Six of the 10 most censored books of 2021 were written by or have as central characters people of color. Roughly half have female protagonists.

Problem Three: Censorship is usually short-sighted.

Things that have gotten the church all hot and bothered at one time have often turned out later to be either no big deal or fundamental to the church’s self-understanding. So Congar’s book, which called for an ecumenical council, inspired Pope John XXIII to convene the Second Vatican Council. Likewise, science that the church once condemned, from cosmology to the theory of evolution, is now accepted as fact.

If the church’s history with censorship has highlighted anything, it is the need for hesitation and humility in the consideration of what constitutes heresy. The stones that the builder rejected have all too often become the cornerstone.

Problem Four: Censorship doesn’t work.

By banning books or arresting and executing thinkers deemed heretical, the church has sometimes succeeded in suppressing those points of view—but only for a time, and at great cost. The fact that the church condemned Galileo did not mean that the idea that the earth revolves around the sun went away; nor did the suppression of the work of theologians like Congar or the Jesuits John Courtney Murray, Teilhard de Chardin and Karl Rahner end their influence. Indeed, at Vatican II their work became foundational to the way the church understands itself.

Today book banning is even more ineffective. People can find anything they want online, and in fact the banning of a book usually only feeds its sales. So in February, as America’s James T. Keane noted, the Holocaust memoir Maus: A Survivor’s Tale returned to best-seller lists again, 36 years after its publication, once the news got around that it was being placed on banned book lists.

Truly, banning books is like kids trying to build a dam in a big river. Their work might divert the water’s course a little bit, but it can’t stop it.
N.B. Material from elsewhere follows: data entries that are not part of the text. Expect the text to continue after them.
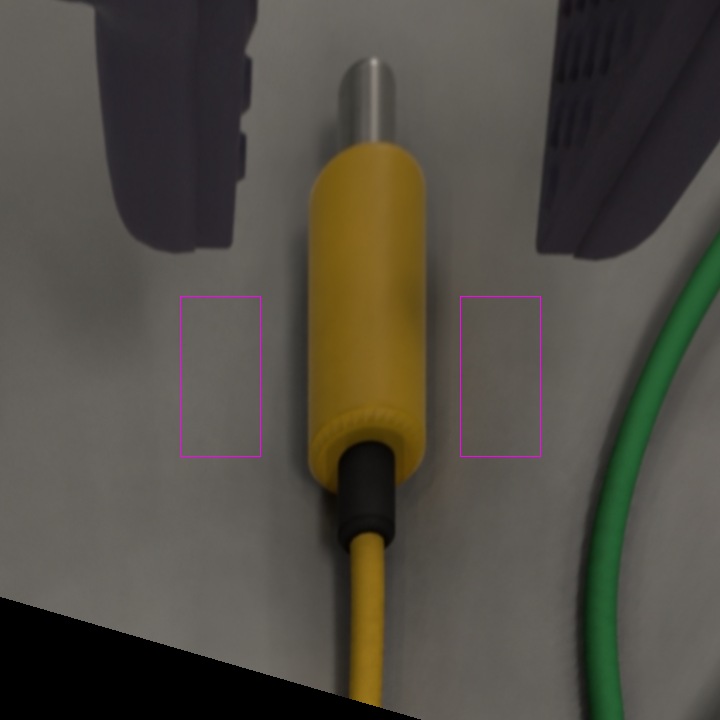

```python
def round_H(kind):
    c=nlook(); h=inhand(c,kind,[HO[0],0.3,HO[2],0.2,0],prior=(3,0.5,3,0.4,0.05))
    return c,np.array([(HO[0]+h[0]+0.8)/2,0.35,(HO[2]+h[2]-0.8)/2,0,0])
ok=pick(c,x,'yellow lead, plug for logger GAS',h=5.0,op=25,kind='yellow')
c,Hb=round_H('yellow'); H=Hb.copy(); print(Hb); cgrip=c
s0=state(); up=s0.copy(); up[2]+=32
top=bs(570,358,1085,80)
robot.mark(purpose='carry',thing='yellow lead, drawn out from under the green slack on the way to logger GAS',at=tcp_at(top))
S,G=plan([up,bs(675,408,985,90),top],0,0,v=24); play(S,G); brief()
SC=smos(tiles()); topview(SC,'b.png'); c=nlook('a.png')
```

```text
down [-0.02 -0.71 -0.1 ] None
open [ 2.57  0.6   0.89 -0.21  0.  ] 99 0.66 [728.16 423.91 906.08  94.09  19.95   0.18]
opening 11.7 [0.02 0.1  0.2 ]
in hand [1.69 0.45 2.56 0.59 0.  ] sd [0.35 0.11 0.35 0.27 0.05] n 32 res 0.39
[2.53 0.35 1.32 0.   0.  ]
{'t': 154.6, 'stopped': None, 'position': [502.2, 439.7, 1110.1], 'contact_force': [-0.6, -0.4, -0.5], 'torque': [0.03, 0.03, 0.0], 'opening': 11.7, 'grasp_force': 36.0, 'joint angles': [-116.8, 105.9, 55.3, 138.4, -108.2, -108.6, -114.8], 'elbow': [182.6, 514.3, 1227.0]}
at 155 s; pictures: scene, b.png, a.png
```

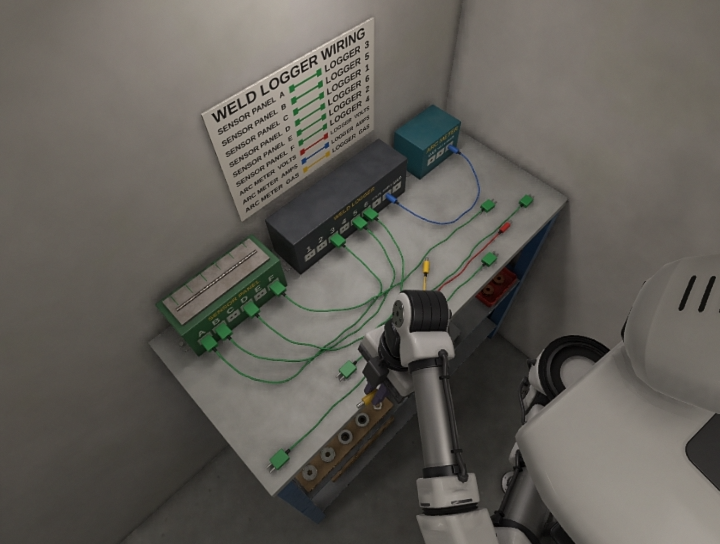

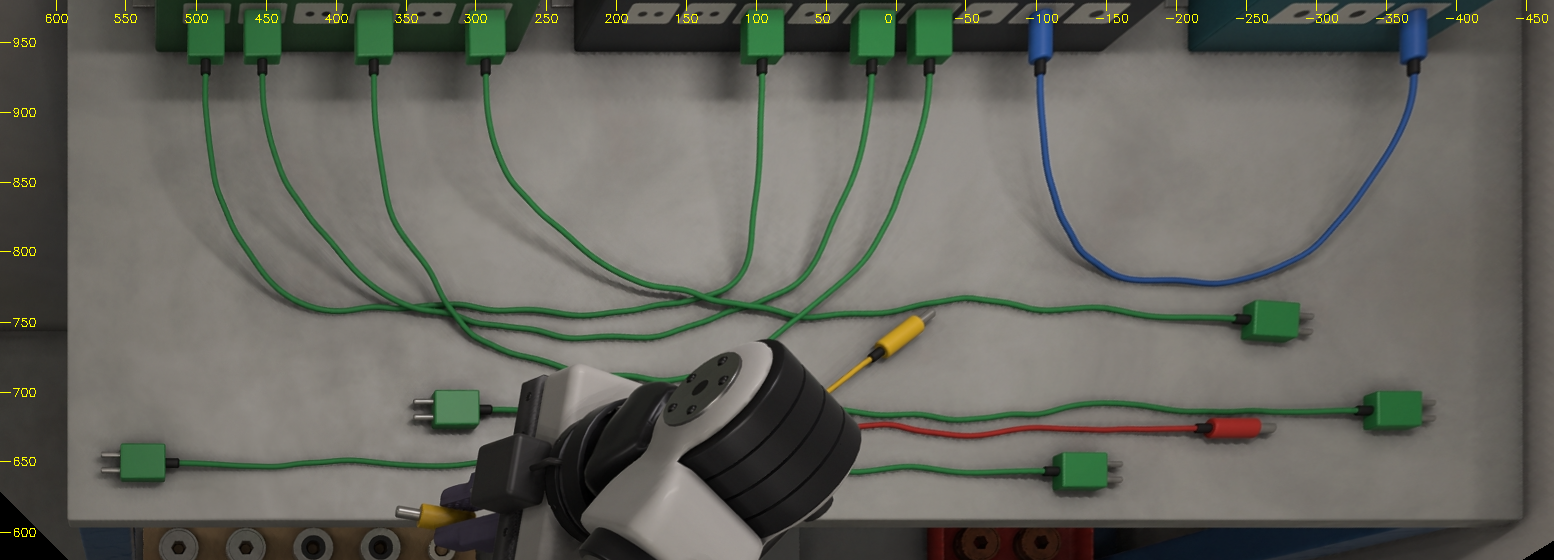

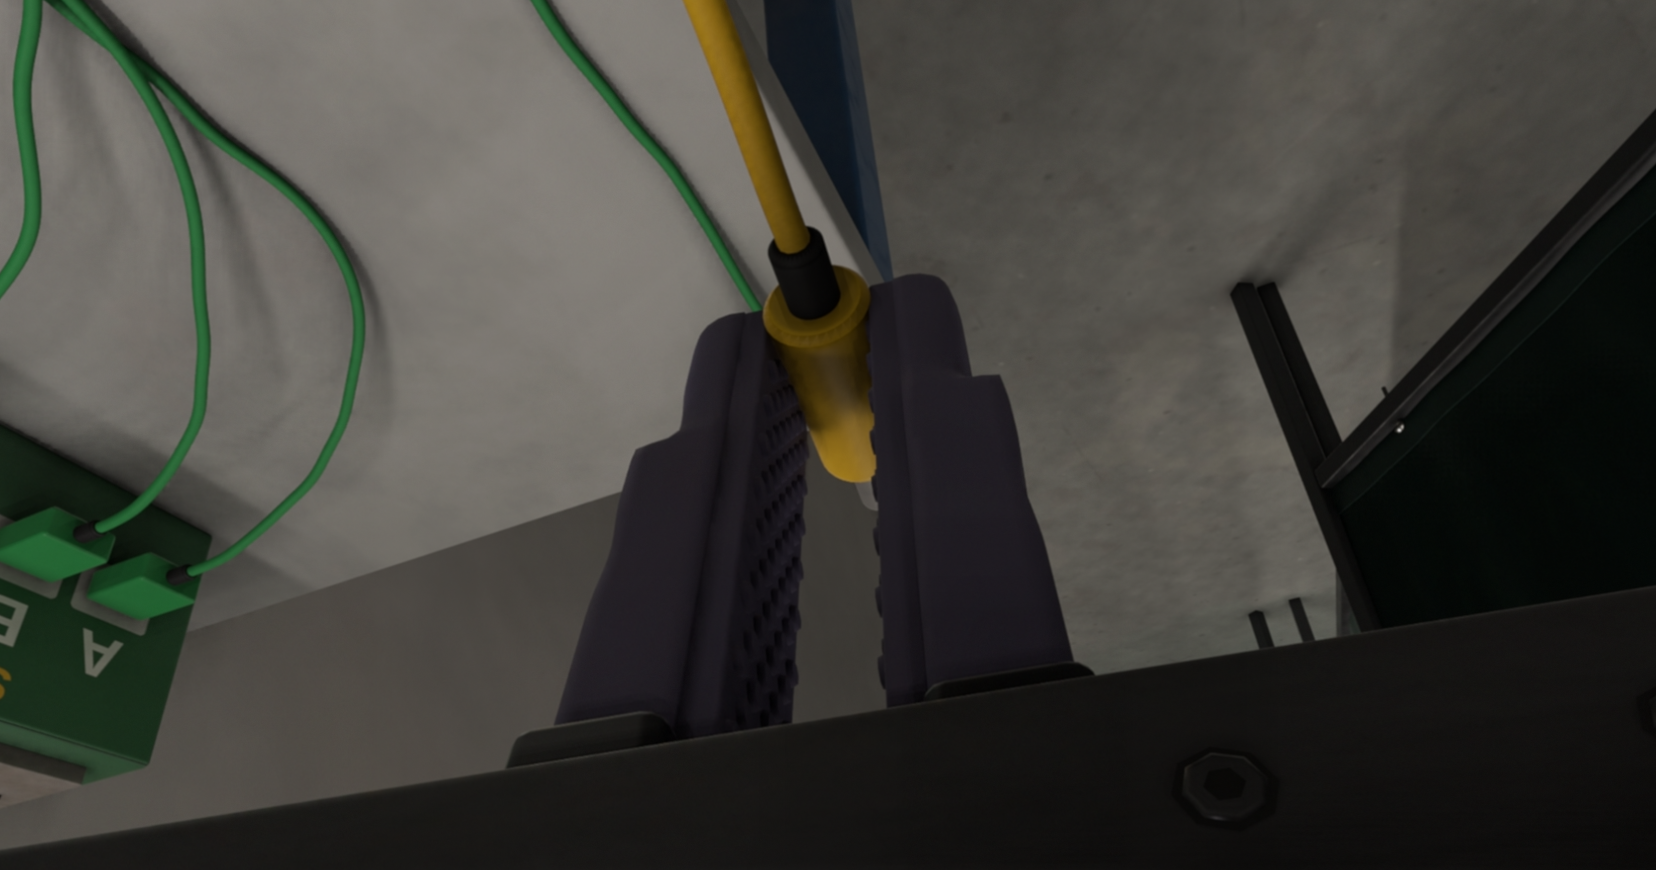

And in the meantime, the activity of those who would ban books often undermines their credibility. The censorship and imprisonment of notable figures like Galileo remains one of the Catholic Church’s greatest disgraces. Even today, such moves continue to be cited as evidence that the church cannot be trusted, that when challenged it always eventually dismisses rational discourse in favor of naked aggression.

In the end, those demanding the removal of certain texts from schools or libraries may succeed for a time. But the history of the church shows that they will not be able to stop those stories from reaching people in their communities. In the end, you can’t stop an idea through censorship. And usually the impulse to try comes out of fear of others, rather than love for one’s own.